Docker for Production

Use a multi-stage Dockerfile to keep the production image lean. The builder stage compiles TypeScript; the runner stage copies only the compiled output and production node_modules.

# Dockerfile
FROM node:20-alpine AS builder
WORKDIR /app
COPY package*.json tsconfig.json ./
RUN npm ci
COPY src/ ./src/
RUN npm run build

FROM node:20-alpine AS runner
WORKDIR /app
ENV NODE_ENV=production
COPY package*.json ./
RUN npm ci --omit=dev
COPY --from=builder /app/dist ./dist
EXPOSE 3000
USER node
CMD ["node", "dist/app.js"]

CI/CD with GitHub Actions

A minimal pipeline: lint, type-check, test, build Docker image, push to registry, deploy. The key is running type-check (tsc --noEmit) separately from the build so errors surface with readable output.

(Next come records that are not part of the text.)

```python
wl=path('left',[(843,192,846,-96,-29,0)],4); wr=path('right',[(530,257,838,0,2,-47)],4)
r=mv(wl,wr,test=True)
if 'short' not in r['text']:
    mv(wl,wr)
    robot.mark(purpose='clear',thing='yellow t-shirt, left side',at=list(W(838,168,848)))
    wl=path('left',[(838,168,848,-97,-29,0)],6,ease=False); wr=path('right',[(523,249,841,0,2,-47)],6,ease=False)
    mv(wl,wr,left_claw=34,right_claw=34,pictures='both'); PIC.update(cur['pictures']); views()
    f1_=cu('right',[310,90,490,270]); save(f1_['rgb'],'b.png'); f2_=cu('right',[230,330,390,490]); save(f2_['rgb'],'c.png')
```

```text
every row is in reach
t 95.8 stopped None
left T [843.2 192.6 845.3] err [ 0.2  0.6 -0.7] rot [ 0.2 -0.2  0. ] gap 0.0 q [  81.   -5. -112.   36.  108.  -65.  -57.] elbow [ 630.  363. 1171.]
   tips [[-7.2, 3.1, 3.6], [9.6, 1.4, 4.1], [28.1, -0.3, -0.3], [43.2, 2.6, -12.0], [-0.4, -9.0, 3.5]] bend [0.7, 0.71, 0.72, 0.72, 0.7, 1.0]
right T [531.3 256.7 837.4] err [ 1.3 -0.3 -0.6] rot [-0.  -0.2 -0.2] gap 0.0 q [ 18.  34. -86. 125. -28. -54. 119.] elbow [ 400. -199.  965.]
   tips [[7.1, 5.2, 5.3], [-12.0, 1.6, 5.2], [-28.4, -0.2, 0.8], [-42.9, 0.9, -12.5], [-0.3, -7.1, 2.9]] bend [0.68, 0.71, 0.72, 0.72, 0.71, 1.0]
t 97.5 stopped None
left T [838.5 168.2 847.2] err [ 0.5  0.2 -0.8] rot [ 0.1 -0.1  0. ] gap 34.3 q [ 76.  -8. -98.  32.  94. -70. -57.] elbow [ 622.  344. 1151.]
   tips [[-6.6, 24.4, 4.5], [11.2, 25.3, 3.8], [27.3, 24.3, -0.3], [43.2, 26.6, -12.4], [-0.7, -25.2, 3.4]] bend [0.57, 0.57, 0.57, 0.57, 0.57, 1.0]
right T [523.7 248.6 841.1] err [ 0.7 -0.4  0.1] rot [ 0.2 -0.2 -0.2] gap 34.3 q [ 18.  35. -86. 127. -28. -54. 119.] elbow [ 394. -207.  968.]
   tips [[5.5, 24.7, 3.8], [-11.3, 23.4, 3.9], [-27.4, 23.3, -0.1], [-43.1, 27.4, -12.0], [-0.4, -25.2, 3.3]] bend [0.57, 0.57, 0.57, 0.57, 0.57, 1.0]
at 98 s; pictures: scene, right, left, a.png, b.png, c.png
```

# .github/workflows/deploy.yml
name: Deploy
on:
  push:
    branches: [main]

jobs:
  test:
    runs-on: ubuntu-latest
    steps:
      - uses: actions/checkout@v4
      - uses: actions/setup-node@v4
        with: { node-version: '20', cache: 'npm' }
      - run: npm ci
      - run: npm run lint
      - run: npm run type-check
      - run: npm test

  deploy:
    needs: test
    runs-on: ubuntu-latest
    steps:
      - uses: actions/checkout@v4
      - name: Build and push Docker image
        run: |
          docker build -t ghcr.io/${{ github.repository }}:${{ github.sha }} .
          docker push ghcr.io/${{ github.repository }}:${{ github.sha }}

Prisma vs Mongoose — When to Use Which

This comes up constantly. My rule: use Prisma with PostgreSQL for anything that has relational data or requires transactions. Use Mongoose with MongoDB when you need flexible schemas, full-text search, or are already on a Mongo stack. Never mix ORMs in the same service — pick one and commit.

TypeScript's value multiplies with a typed ORM. A Prisma schema gives you end-to-end type safety from database to API response with zero extra effort.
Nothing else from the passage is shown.